Meat, eggs and poultry play key role in improved nutrition

New research from UC Davis highlights the pivotal role of animal protein for family nutrition in developing countries.
calendar icon 9 July 2020
clock icon 6 minute read

Nearly 150 million children in the world suffer from stunted growth, a condition linked to chronic malnutrition that keeps people from reaching their full physical, mental and social potential.

Evidence shows that animal-sourced foods like meat, poultry, fish, eggs and dairy can help.

“Poor nutrition, infection, stress and poverty can contribute to stunting, and there is an important correlation between growth and animal-sourced food consumption,” said Christine Stewart, director of the Institute for Global Nutrition at UC Davis and associate professor in the Department of Nutrition.

Take eggs, for example. Working with malnourished children in the highlands of Ecuador, Stewart and a team of scientists discovered that infants grew significantly more when mothers supplemented their diets with an egg each day.

“We saw a nearly 50 percent reduction in stunting among the infants who received an egg daily for six months compared to those who did not,” said Stewart, who is also the Corinne L Rustici Endowed Chair in Applied Human Nutrition at UC Davis.

Egg yolks are rich in choline, an essential nutrient that supports liver function and healthy development of the brain, muscles and nervous system. Choline is lacking from the standard diet of many impoverished Ecuadorians who subsist mostly on rice, potatoes and thin soup.

Stewart’s team tried to replicate the results in a similar experiment with infants living in Malawi. The test site was near Lake Malawi, Africa’s second-largest lake with an enormous variety of freshwater fish. Interestingly, eating an egg a day had no impact on child growth.

“Fresh fish is such a nutritious food that the Malawian families we worked with were probably already getting more nutritional quality in their diet than was available in the highlands of Ecuador,” Stewart said.

Hidden hunger

Fish, eggs, meat and other animal-sourced foods are beneficial, but it’s not just because of the protein they provide. Most children get enough protein. Instead, stunted and other undernourished children experience what nutritionists call “hidden hunger”—chronic deficiencies in iron, iodine, zinc, choline, vitamin B-12 and other micronutrients needed for healthy growth and brain development.

For children in developing countries, animal-sourced foods provide many essential micronutrients that are hard to find in adequate supply from plants alone. Iron is a good example. Children need iron as their brains, muscles and blood cells grow. A 12-month-old infant requires 11 milligrams of iron each day, compared to 8 milligrams for adults. Gram per gram, you would need to eat eight times more spinach than liver and four times more spinach than beef to obtain the same amount of iron.

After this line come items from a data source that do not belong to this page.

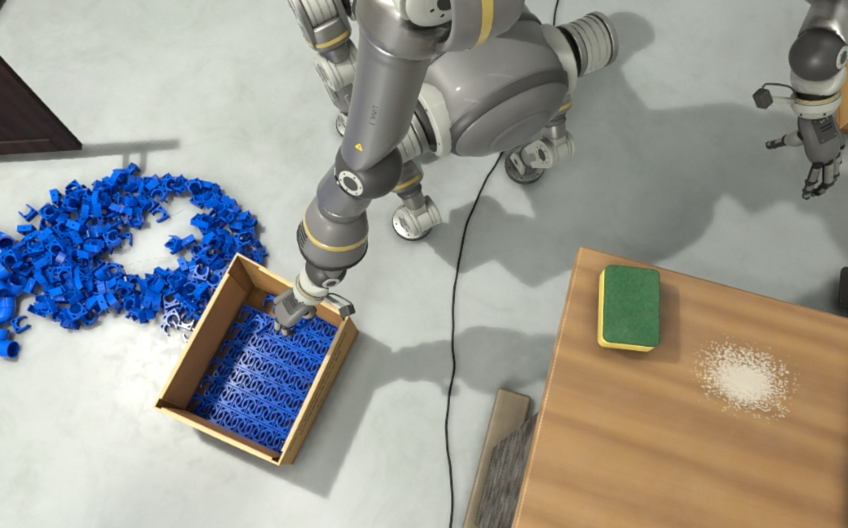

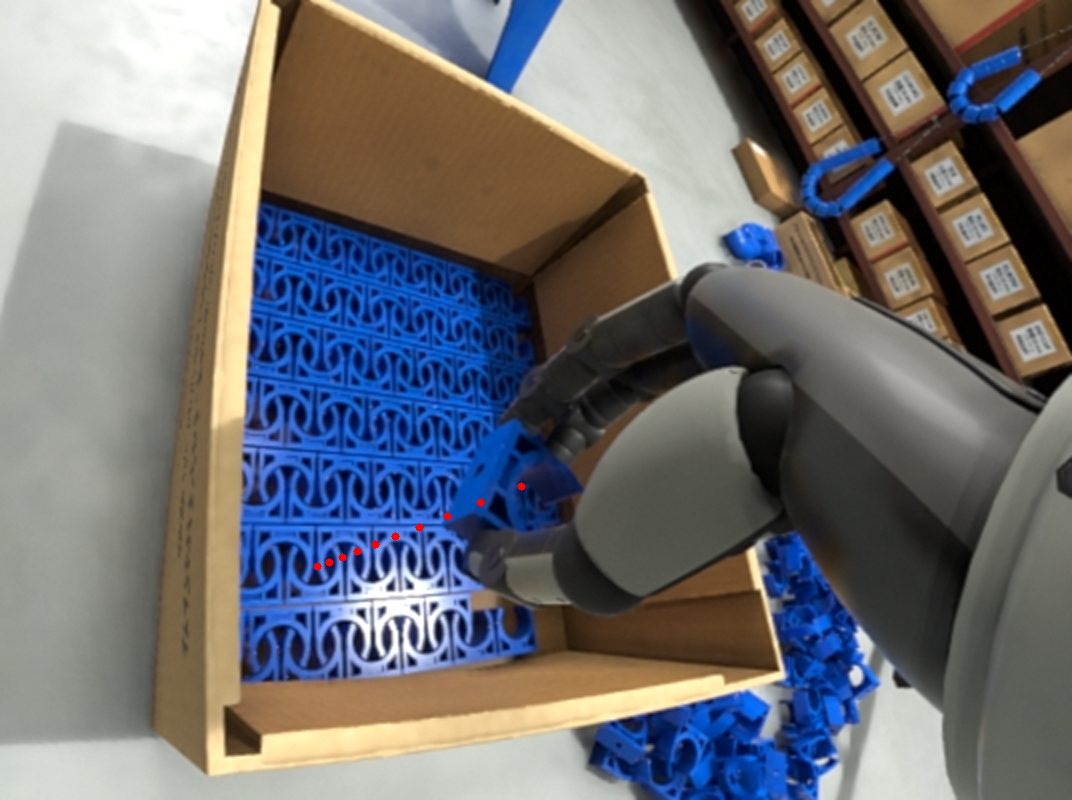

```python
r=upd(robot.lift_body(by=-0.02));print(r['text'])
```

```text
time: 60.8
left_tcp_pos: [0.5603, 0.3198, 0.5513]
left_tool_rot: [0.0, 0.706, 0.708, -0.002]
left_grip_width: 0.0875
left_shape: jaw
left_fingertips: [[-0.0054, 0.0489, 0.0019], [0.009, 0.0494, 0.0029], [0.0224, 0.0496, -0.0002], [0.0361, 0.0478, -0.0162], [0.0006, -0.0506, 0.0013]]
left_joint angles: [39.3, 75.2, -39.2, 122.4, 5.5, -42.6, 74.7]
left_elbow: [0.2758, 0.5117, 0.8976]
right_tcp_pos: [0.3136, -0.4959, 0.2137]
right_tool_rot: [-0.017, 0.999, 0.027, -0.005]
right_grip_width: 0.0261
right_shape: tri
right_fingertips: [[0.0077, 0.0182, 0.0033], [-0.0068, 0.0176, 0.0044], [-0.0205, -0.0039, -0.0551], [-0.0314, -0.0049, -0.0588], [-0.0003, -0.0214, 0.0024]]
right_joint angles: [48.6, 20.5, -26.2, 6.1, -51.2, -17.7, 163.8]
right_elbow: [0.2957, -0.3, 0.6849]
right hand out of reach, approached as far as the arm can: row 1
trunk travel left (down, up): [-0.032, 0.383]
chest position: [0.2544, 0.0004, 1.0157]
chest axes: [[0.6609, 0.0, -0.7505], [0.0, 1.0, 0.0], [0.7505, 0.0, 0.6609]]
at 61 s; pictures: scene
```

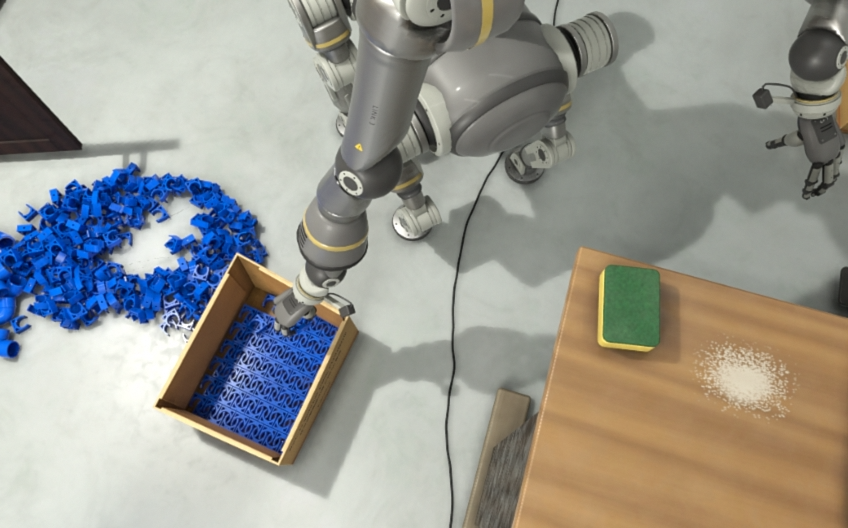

“That’s because iron and other micronutrients are more concentrated and more bioavailable in animal-sourced foods, which means our bodies can more easily absorb them,” Stewart explained. “What you absorb is just as important as what you consume.”

The meat connection

Fifteen years ago, CA&ES researchers led what is still considered the most formative experiment on the role livestock nutrition plays in improving children’s growth, physical activity and cognitive development. The Global Livestock Collaborative Research Support Program, directed by former CA&ES plant sciences professor Tag Demment, supported a five-year project in Kenya that tracked more than 1,000 children—some who received two ounces of beef on school days and some who did not. Lindsay Allen, research professor with the UC Davis Department of Nutrition, helped lead the study.

Over the course of five years, the kids who regularly ate meat scored 20 percent higher on cognitive tests, spent more time in leadership behaviours and were more physically active than the children who did not. The children’s muscle mass increased markedly and their vitamin B-12 deficiency was eliminated.

“This seminal study shows that the quality of food matters more than the quantity and illustrates the link between animal-sourced food and child development,” Stewart said.

But beef isn’t easy to come by in some developing nations. It can be expensive to buy and difficult to transport and sell. “There are many food safety concerns when meat sits unrefrigerated in open-air markets,” Stewart explained. “If families are able to afford a cow, they’re more likely to keep it for milk or use it to help till the soil. Getting milk, eggs and fish into diets may be more feasible.”

That’s why Stewart and other international nutrition experts address world hunger with various nutritional interventions, including supplementing diets with a variety of animal-sourced foods.

“When children consume diets rich in vitamins, minerals and essential fatty acids, they have a greater opportunity to survive and thrive,” Stewart said. “Animal-sourced food is one important way to help provide children the nutrients they need.”